Friday, November 10, 2006

PhD Defenses in Finland

I had an opportunity to see a PhD defense last Friday. The candidate was Mia Pohjola, who had studied observations and modeling of particulates in urban areas. A PhD dissertation in Finland is a collection of 5 or 6 papers that the student has coauthored on a common theme. The dissertation is then bound together with about 40 pages of new introductory material explaining the relationships between the papers. She did this work while working at FMI.
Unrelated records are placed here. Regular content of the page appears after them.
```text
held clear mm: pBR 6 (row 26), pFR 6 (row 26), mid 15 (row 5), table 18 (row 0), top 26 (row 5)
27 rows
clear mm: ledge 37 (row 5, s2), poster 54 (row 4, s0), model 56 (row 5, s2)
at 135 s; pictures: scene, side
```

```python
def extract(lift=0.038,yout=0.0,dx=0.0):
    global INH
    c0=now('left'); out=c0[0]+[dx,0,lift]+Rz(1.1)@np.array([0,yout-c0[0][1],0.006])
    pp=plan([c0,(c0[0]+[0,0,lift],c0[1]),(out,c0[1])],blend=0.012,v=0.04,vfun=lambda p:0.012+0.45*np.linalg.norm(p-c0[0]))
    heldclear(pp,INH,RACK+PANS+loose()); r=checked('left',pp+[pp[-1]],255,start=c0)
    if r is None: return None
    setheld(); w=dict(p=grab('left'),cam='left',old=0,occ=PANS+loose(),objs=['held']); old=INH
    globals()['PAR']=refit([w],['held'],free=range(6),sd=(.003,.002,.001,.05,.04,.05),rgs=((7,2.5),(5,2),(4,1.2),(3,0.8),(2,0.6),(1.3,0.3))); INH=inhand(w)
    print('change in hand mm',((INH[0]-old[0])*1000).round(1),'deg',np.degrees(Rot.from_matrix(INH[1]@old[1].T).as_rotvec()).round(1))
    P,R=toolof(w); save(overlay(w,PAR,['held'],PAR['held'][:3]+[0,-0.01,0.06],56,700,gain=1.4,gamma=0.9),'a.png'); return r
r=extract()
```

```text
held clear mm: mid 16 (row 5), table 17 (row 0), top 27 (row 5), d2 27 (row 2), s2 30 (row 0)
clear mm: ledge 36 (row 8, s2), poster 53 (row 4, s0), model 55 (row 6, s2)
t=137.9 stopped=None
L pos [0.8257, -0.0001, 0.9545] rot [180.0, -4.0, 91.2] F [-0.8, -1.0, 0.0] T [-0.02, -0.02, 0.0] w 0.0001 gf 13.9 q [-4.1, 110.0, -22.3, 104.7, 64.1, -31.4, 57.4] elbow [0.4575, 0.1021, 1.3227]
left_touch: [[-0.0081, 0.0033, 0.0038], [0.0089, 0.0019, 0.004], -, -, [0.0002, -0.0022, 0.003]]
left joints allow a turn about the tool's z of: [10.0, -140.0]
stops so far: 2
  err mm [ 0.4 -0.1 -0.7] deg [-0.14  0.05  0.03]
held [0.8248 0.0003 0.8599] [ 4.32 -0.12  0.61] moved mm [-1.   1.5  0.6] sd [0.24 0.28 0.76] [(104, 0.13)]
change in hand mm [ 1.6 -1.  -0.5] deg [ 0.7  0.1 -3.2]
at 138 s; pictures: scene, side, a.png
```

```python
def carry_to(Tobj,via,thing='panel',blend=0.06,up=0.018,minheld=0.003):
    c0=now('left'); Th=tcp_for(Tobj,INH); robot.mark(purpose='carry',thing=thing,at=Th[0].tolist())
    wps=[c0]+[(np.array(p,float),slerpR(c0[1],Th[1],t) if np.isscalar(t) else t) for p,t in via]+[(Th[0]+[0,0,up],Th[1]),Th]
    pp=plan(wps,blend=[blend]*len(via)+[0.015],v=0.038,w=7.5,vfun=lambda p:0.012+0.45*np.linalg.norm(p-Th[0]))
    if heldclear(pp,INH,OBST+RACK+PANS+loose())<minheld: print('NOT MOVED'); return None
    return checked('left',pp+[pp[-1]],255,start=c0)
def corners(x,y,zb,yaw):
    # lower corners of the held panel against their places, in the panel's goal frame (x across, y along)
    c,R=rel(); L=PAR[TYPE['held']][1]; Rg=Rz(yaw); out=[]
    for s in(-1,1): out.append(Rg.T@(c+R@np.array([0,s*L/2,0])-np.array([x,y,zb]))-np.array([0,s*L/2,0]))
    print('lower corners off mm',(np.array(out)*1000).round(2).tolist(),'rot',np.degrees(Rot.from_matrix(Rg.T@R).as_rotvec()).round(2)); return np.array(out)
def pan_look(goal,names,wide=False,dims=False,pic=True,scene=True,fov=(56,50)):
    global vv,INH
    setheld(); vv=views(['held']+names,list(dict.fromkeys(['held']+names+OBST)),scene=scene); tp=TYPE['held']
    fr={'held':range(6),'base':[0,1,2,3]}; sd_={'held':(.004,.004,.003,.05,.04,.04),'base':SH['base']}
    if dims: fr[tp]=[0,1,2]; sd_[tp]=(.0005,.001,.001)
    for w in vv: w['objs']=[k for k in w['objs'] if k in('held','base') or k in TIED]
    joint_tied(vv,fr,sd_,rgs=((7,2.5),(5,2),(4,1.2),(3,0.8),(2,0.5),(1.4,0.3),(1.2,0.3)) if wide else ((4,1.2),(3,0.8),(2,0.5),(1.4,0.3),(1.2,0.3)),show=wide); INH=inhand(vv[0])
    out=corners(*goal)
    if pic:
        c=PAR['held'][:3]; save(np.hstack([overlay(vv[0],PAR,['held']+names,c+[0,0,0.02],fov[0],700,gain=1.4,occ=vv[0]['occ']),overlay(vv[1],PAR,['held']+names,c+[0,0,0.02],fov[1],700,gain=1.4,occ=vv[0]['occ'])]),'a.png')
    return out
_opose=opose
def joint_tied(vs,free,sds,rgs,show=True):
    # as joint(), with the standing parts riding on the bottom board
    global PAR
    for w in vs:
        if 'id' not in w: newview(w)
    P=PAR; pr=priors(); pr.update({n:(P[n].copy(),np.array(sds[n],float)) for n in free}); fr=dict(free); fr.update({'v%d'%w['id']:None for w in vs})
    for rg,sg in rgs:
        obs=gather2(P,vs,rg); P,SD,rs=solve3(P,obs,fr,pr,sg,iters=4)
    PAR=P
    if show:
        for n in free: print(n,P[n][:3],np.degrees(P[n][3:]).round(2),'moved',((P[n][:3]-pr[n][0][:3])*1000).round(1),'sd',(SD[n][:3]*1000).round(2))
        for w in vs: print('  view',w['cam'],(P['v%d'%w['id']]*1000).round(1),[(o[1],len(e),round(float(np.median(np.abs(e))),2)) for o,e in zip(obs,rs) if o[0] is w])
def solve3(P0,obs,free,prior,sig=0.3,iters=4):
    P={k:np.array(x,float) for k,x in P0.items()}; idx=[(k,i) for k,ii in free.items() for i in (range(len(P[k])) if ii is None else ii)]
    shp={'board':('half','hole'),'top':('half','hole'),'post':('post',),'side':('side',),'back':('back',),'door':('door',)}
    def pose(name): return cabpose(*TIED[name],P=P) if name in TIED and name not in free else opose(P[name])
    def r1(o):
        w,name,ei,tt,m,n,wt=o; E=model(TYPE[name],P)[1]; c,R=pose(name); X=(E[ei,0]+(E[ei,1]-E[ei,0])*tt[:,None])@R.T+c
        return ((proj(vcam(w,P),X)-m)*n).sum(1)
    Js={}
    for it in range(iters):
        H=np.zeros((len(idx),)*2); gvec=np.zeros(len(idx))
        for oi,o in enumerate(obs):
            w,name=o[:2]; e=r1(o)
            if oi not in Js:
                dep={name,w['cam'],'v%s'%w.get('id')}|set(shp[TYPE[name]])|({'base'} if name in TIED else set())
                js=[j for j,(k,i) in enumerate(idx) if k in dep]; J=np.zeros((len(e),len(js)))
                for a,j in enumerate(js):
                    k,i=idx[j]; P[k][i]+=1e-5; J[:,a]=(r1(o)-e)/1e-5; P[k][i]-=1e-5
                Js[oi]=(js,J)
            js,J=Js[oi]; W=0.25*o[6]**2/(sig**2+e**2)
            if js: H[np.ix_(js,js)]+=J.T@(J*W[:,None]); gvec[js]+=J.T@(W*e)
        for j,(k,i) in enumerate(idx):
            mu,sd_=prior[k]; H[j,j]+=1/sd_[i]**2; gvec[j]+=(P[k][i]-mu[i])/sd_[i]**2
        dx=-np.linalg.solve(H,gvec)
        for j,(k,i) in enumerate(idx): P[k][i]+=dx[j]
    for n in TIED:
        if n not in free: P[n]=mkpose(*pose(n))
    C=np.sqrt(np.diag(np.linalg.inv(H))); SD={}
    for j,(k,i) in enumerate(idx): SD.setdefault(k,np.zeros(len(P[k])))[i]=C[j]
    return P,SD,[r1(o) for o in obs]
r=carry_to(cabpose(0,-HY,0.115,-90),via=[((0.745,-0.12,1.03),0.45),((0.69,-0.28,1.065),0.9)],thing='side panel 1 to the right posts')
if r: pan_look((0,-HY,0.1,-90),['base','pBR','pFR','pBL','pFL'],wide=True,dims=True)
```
When we entered the lecture hall, there were bound copies of the thesis (as FMI technical reports) for the audience to have. The student, her advisor, and the "opponent" entered the room and we all stood. The student's parents were seated in the audience in front of me. They proceeded to the front of the lecture hall where three chairs and two desks were placed. Both the advisor and opponent were carrying black top hats with frills that they placed down on the top of the desks, displaying them toward the audience. The student sat on stage left, the opponent on stage right, and the advisor on stage center. The student made some introductory remarks, the opponent made some comments about the research. Then the defense really began. The student made a brief (15-minute presentation) on very general aspects of the problem she was studying. Then the opponent, who had prepared responses to her thesis started asking her questions. This lasted for about an hour and 45 minutes. Then, the opponent made a speech about the importance of this work to the overall scientific community. There was some applause as she was congratulated on passing her defense. Then, the three people left, and the audience followed. There was cake and coffee for dessert, and a meet-and-greet line to congratulate the new PhD.

I should say that this all occurred in Finnish, although most defenses occur in English because the opponent may be a foreign scientist. In this case, the opponent was from a different univeristy in Finland, so the proceedings were held in Finnish. Mia's thesis (and published papers) were written in English.

I was impressed at the pomp associated with the defense and look forward to being able to participate in one of these in the future.